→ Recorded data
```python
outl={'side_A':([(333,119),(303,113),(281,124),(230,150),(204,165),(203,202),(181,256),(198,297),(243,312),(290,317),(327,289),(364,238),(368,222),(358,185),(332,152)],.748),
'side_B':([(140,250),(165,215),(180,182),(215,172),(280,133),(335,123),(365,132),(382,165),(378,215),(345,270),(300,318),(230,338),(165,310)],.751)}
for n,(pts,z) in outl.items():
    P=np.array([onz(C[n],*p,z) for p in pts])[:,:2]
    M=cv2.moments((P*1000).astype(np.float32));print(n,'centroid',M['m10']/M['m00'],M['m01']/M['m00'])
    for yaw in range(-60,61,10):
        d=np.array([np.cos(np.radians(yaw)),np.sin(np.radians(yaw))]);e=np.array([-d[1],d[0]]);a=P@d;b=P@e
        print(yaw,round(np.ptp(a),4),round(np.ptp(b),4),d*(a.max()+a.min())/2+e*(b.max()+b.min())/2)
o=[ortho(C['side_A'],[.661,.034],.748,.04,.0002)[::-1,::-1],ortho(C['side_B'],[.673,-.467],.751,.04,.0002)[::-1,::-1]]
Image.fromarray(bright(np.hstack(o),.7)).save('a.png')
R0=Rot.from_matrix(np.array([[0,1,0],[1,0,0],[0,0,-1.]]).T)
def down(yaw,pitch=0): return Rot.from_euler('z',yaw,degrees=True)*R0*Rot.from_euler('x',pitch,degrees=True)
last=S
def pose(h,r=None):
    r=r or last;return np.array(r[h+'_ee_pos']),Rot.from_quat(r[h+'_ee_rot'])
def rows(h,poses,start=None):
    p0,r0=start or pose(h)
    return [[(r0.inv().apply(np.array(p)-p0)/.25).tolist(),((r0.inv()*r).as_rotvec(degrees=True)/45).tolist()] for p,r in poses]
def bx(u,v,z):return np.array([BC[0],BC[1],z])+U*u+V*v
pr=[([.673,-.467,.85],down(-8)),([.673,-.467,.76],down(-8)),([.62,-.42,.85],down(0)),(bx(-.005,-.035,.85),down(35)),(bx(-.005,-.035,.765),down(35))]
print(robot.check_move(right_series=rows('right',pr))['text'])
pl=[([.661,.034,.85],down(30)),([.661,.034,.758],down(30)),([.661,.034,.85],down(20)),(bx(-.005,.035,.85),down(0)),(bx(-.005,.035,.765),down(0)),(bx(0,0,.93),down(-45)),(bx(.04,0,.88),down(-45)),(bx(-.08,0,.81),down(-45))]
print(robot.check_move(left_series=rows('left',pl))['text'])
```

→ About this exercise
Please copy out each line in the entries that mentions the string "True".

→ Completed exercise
def down(yaw,pitch=0): return Rot.from_euler('z',yaw,degrees=True)*R0*Rot.from_euler('x',pitch,degrees=True)
    return [[(r0.inv().apply(np.array(p)-p0)/.25).tolist(),((r0.inv()*r).as_rotvec(degrees=True)/45).tolist()] for p,r in poses]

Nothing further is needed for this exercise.